1:00 PM EST, December 20, 2013
The problems with Baltimore's speed camera program ran much deeper than the issues The Sun describes with the two vendors who operated the cameras and administered the issuance of citations ("City plans to buy out camera contract," Dec. 17).
First, the law permitting speed cameras in "school zones" was well-intentioned and allowed the placement of cameras a considerable distance from schools as an aid to enforcing school zone speed limits and assuring the safety of children in the vicinity of schools. This did not mean, however, that the city should place its cameras at the maximum distance from the school allowed by law, unless there was a specific need to do so for the safety of school children. Unfortunately, Baltimore violated the spirit of the law by locating its cameras on main thoroughfares which were distant from, and had no apparent connection with, any school.
Under the program, large swaths of the city were designated as "school zones" with no apparent purpose other than to support the city's entitlement to fines from unsuspecting motorists.
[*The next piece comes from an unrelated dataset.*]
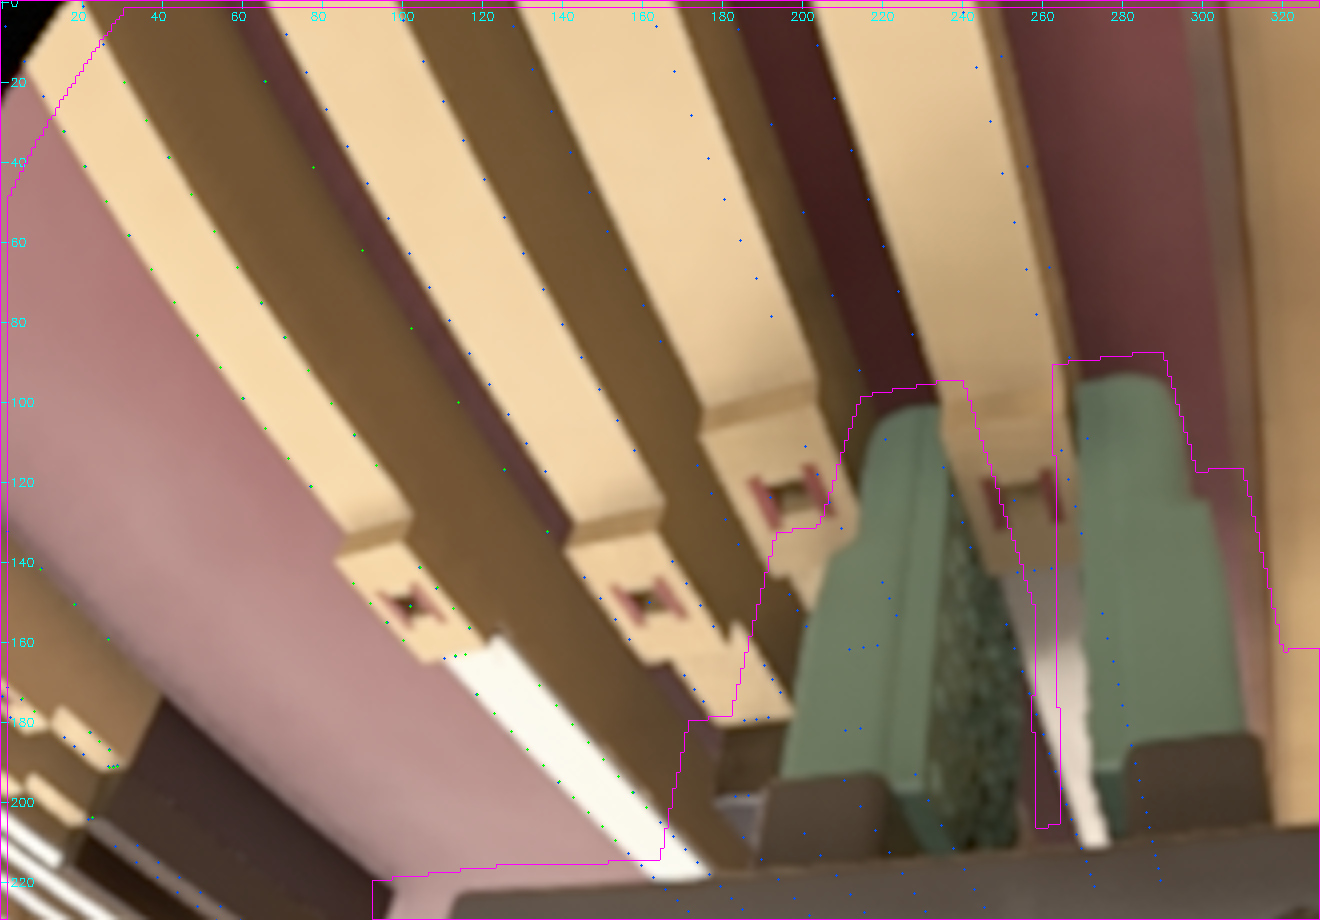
The city's intention that the speed camera program was to serve primarily as a revenue producer, rather than a safety measure, is further illustrated by the fact that citations were issued at times when schools were obviously closed, such as during vacation periods.
If Baltimore's school zone speed camera program is to be resurrected, it should be administered in a way that the public will have confidence that its primary purpose is for the safety of children, rather than just another measure to generate revenue for the city's coffers.